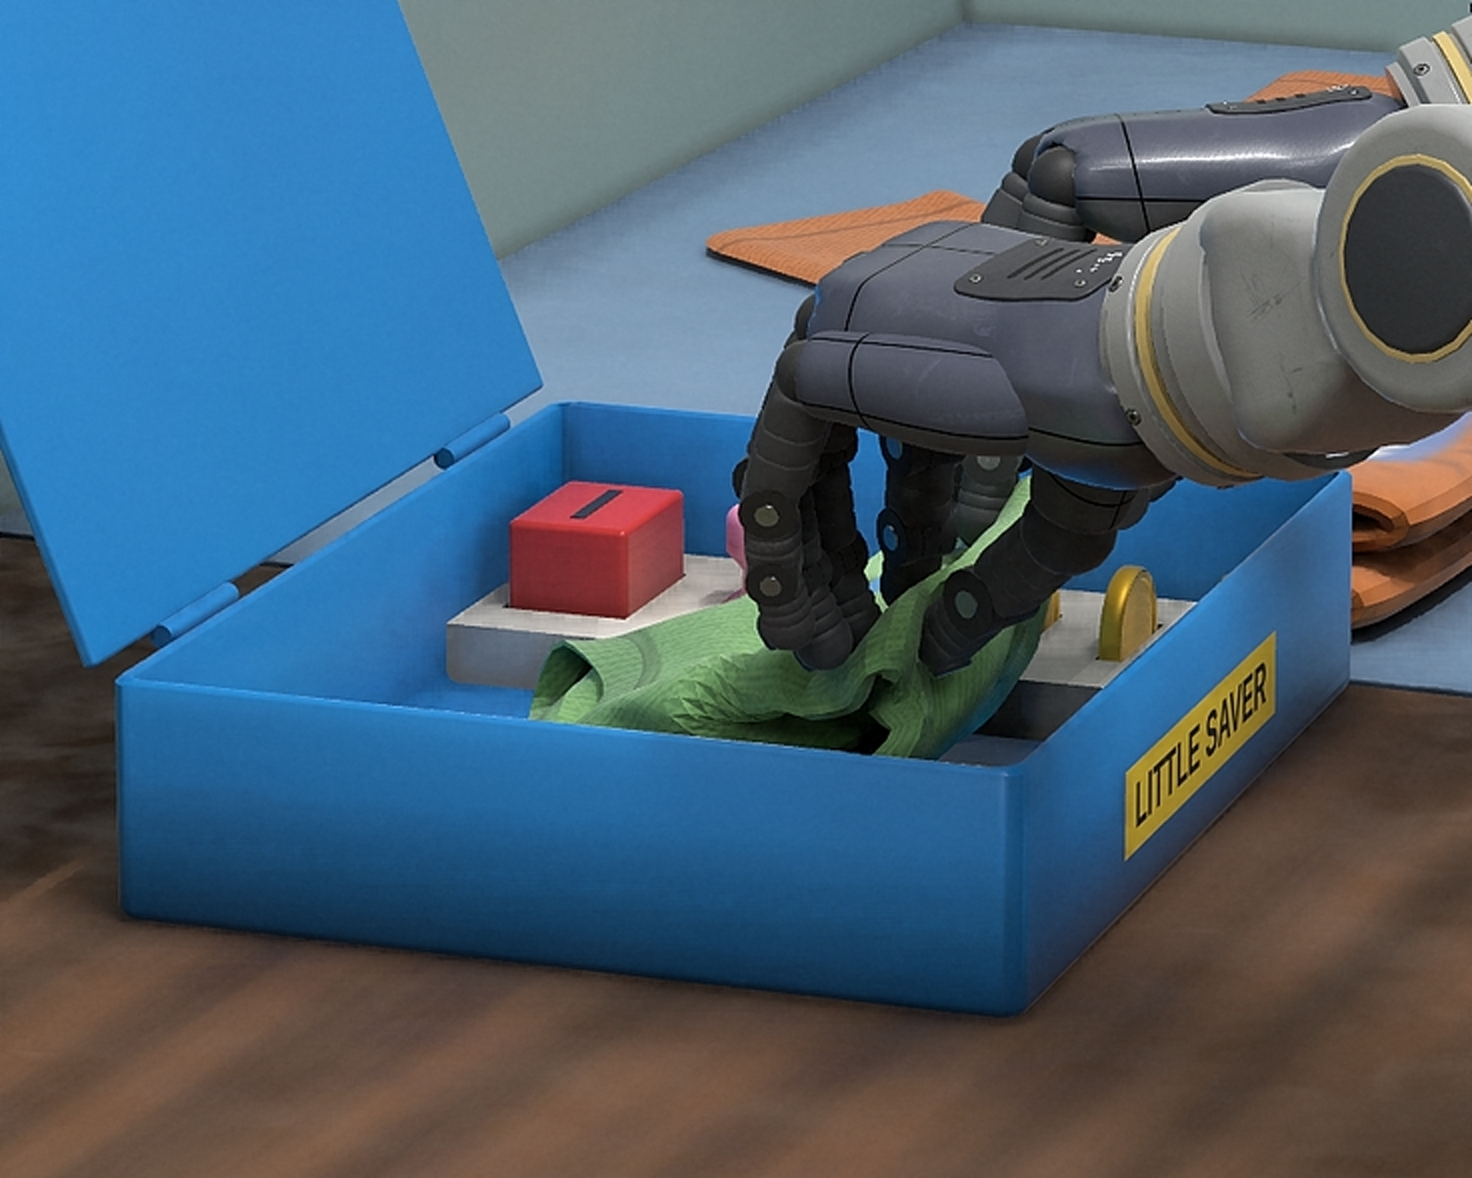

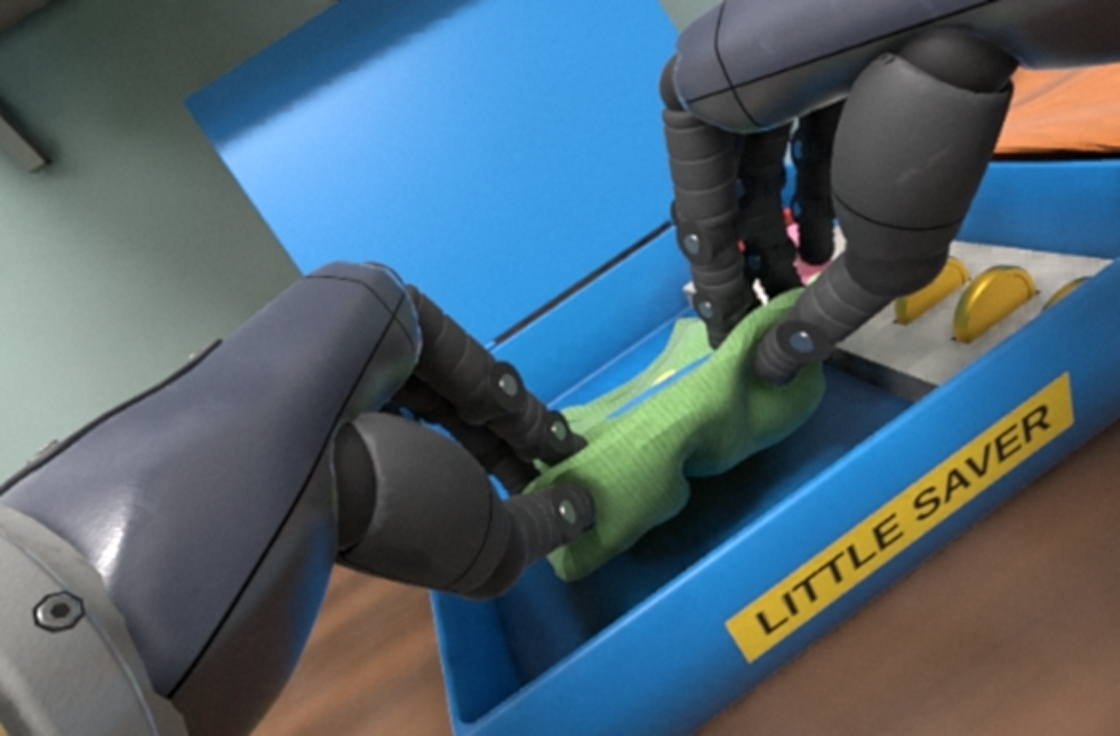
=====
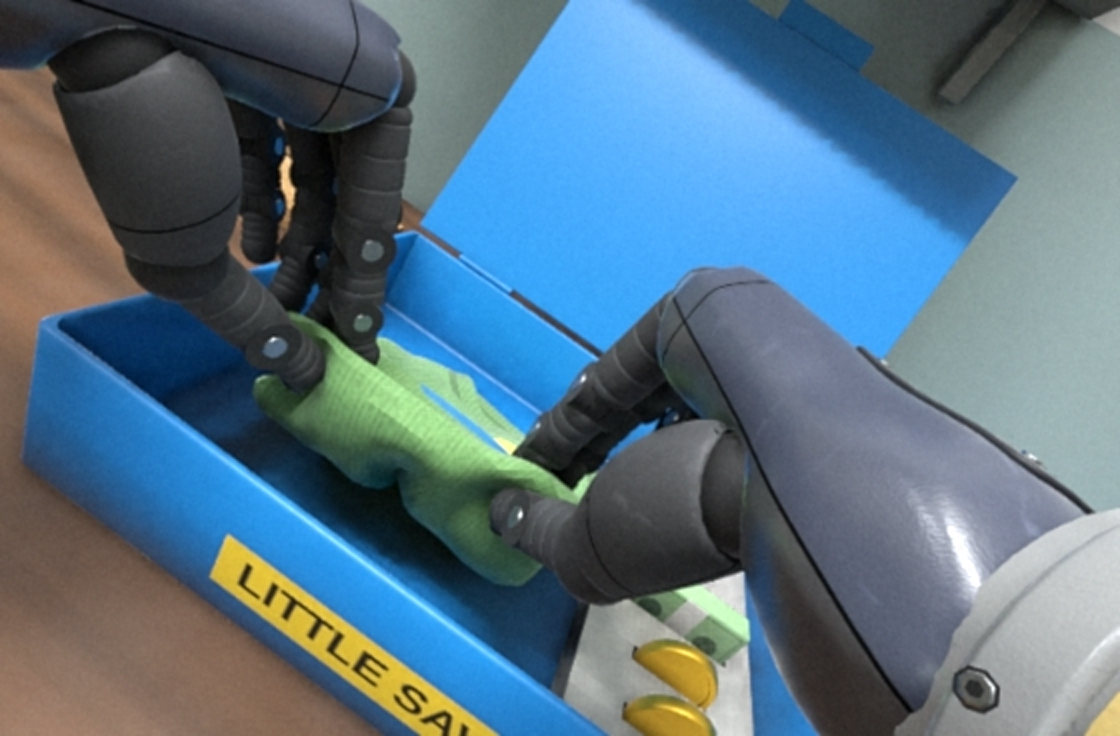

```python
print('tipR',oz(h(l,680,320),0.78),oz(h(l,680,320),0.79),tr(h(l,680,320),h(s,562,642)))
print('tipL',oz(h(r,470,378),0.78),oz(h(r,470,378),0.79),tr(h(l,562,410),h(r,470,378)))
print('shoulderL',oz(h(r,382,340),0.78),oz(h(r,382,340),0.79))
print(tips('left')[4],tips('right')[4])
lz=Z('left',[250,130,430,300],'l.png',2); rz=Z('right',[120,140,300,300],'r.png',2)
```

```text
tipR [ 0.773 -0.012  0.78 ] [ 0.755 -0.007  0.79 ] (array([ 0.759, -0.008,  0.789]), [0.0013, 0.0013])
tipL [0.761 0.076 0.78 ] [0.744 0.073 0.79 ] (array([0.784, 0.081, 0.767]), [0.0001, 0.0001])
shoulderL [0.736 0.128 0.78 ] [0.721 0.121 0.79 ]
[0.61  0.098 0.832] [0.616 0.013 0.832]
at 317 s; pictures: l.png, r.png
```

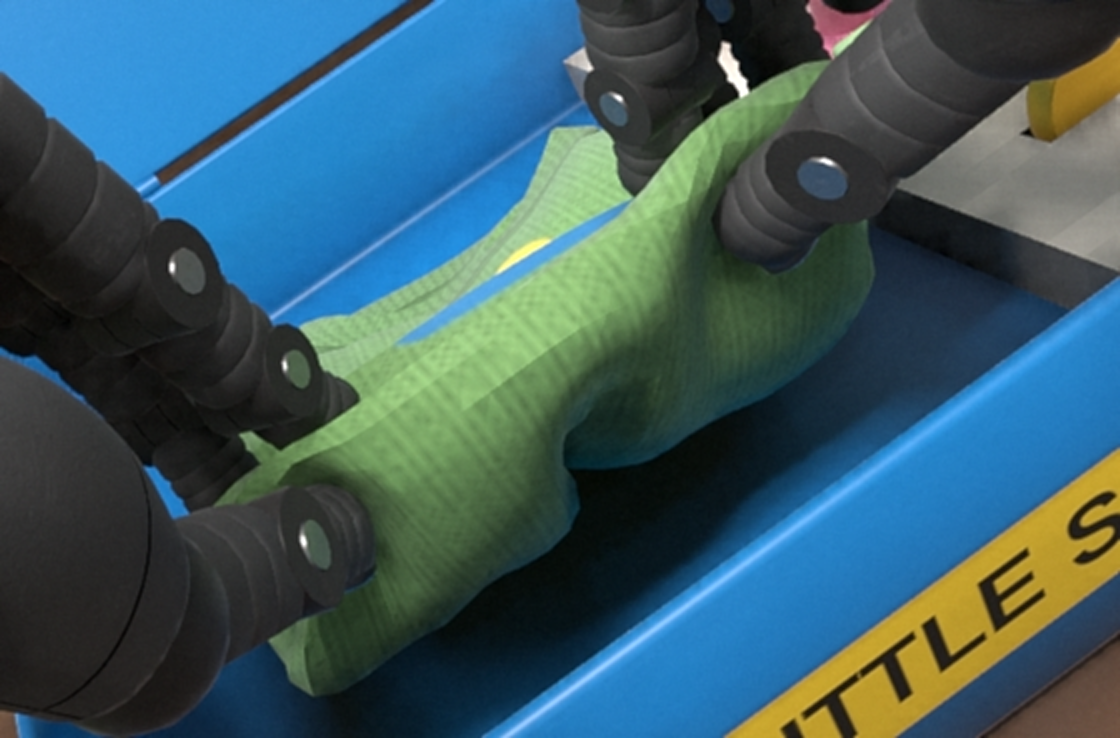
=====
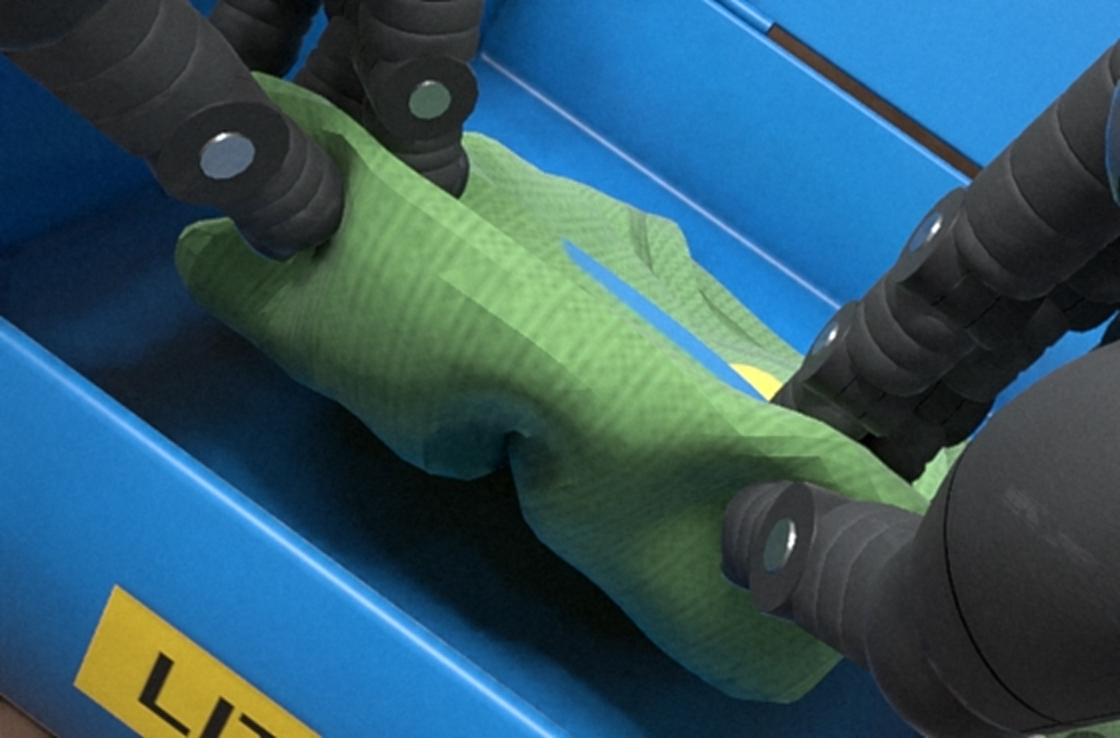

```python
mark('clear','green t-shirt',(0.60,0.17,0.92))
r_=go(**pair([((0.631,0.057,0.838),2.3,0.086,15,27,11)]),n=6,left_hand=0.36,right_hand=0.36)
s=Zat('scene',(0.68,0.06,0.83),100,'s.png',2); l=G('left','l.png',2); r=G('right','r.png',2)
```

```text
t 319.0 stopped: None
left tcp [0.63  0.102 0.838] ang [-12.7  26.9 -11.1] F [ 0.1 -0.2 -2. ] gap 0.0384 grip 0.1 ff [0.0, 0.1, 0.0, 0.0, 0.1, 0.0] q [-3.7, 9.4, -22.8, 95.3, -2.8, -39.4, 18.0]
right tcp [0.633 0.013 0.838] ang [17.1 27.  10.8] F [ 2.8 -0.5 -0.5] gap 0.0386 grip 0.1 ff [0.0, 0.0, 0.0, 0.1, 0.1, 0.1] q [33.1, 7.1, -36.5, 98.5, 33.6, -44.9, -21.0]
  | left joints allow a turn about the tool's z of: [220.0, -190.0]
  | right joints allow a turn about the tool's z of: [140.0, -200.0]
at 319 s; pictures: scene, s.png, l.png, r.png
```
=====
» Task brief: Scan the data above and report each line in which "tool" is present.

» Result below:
  | left joints allow a turn about the tool's z of: [220.0, -190.0]
  | right joints allow a turn about the tool's z of: [140.0, -200.0]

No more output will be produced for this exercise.